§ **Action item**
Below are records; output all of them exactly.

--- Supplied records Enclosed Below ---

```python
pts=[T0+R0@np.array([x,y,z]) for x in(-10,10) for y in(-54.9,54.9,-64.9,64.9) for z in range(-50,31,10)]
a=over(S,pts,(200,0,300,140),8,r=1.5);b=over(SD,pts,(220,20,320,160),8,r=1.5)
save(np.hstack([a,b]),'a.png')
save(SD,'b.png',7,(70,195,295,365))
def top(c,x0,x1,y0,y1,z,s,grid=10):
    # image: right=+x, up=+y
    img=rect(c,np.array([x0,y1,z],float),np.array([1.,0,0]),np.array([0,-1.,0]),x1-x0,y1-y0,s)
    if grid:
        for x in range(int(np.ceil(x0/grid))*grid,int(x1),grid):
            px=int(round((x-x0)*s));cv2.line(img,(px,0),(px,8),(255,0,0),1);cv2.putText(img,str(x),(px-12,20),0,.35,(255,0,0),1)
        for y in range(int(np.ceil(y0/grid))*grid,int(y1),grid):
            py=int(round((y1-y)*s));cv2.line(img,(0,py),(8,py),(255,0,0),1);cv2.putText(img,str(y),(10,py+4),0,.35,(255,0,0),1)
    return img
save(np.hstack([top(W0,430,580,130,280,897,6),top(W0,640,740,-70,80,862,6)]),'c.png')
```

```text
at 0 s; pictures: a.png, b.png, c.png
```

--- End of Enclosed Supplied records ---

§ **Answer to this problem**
```python
pts=[T0+R0@np.array([x,y,z]) for x in(-10,10) for y in(-54.9,54.9,-64.9,64.9) for z in range(-50,31,10)]
a=over(S,pts,(200,0,300,140),8,r=1.5);b=over(SD,pts,(220,20,320,160),8,r=1.5)
save(np.hstack([a,b]),'a.png')
save(SD,'b.png',7,(70,195,295,365))
def top(c,x0,x1,y0,y1,z,s,grid=10):
    # image: right=+x, up=+y
    img=rect(c,np.array([x0,y1,z],float),np.array([1.,0,0]),np.array([0,-1.,0]),x1-x0,y1-y0,s)
    if grid:
        for x in range(int(np.ceil(x0/grid))*grid,int(x1),grid):
            px=int(round((x-x0)*s));cv2.line(img,(px,0),(px,8),(255,0,0),1);cv2.putText(img,str(x),(px-12,20),0,.35,(255,0,0),1)
        for y in range(int(np.ceil(y0/grid))*grid,int(y1),grid):
            py=int(round((y1-y)*s));cv2.line(img,(0,py),(8,py),(255,0,0),1);cv2.putText(img,str(y),(10,py+4),0,.35,(255,0,0),1)
    return img
save(np.hstack([top(W0,430,580,130,280,897,6),top(W0,640,740,-70,80,862,6)]),'c.png')
```

```text
at 0 s; pictures: a.png, b.png, c.png
```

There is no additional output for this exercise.